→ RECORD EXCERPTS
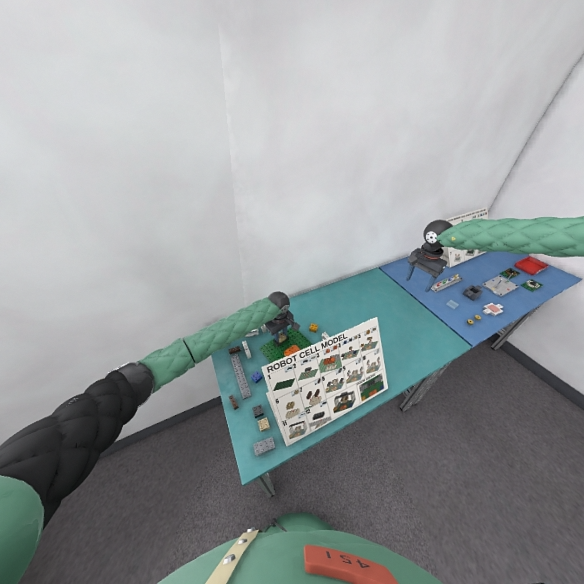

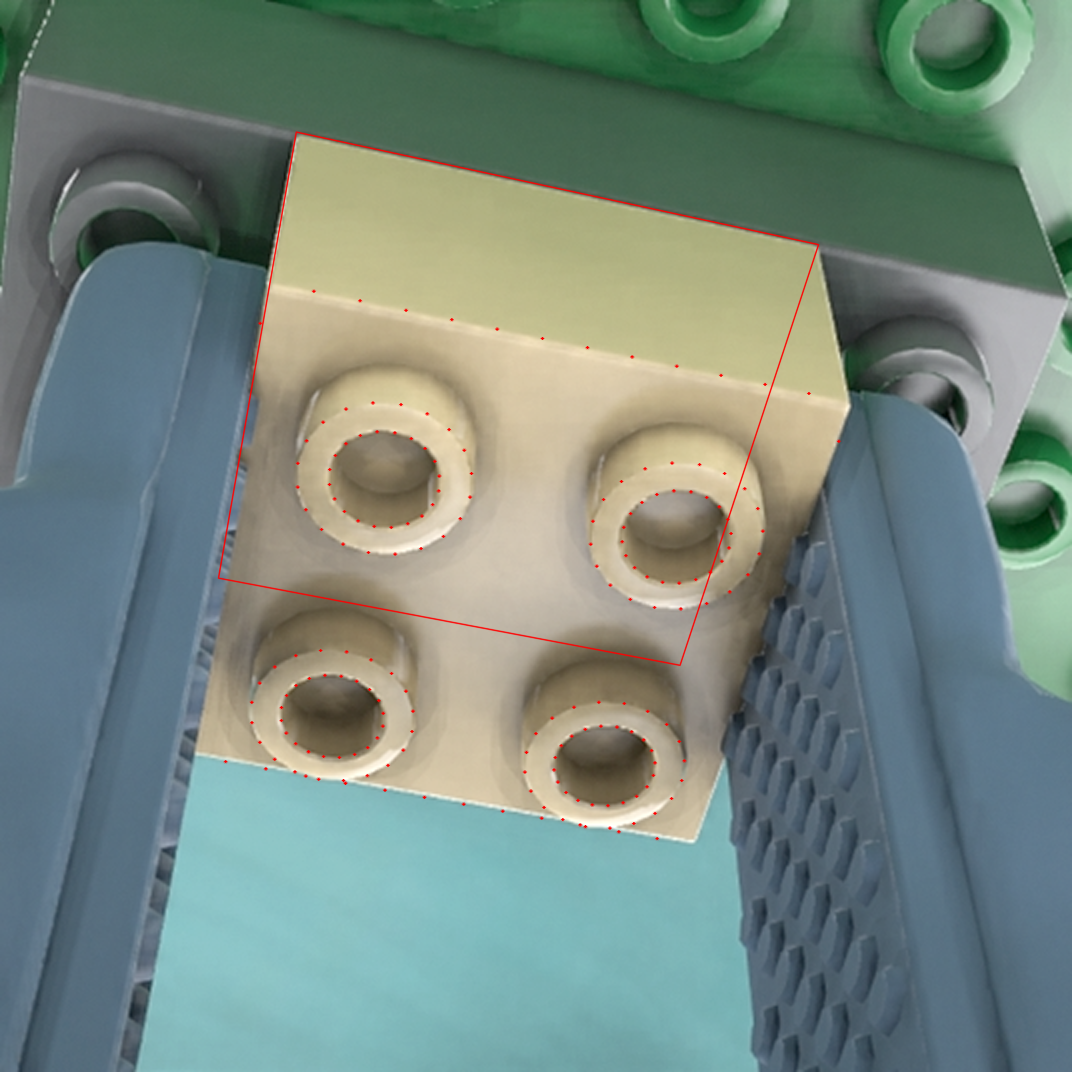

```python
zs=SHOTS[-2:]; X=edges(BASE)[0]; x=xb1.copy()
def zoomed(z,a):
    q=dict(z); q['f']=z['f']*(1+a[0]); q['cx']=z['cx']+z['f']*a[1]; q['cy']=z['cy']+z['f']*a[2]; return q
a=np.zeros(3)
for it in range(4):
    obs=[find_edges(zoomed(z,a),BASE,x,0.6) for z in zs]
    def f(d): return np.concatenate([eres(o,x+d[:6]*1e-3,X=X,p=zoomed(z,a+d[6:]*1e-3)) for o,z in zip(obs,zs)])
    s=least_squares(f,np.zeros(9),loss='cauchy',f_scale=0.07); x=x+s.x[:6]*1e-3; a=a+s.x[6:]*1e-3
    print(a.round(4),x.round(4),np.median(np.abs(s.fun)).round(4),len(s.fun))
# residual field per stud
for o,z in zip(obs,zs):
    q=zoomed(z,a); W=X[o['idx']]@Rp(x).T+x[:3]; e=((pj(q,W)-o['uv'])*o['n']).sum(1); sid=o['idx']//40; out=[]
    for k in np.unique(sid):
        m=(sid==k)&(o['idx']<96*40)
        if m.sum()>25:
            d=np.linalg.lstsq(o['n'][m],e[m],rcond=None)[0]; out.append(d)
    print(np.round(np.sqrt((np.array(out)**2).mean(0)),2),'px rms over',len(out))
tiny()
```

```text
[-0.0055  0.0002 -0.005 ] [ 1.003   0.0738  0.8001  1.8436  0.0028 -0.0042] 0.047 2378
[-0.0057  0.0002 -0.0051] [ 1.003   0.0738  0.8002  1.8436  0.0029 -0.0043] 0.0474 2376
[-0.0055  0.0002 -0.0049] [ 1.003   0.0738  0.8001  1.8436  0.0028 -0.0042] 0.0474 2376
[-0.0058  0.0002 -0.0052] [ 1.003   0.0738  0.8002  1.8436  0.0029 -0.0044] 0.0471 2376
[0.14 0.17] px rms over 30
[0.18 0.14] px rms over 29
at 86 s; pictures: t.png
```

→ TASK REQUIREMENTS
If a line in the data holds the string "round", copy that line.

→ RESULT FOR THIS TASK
    print(a.round(4),x.round(4),np.median(np.abs(s.fun)).round(4),len(s.fun))
    print(np.round(np.sqrt((np.array(out)**2).mean(0)),2),'px rms over',len(out))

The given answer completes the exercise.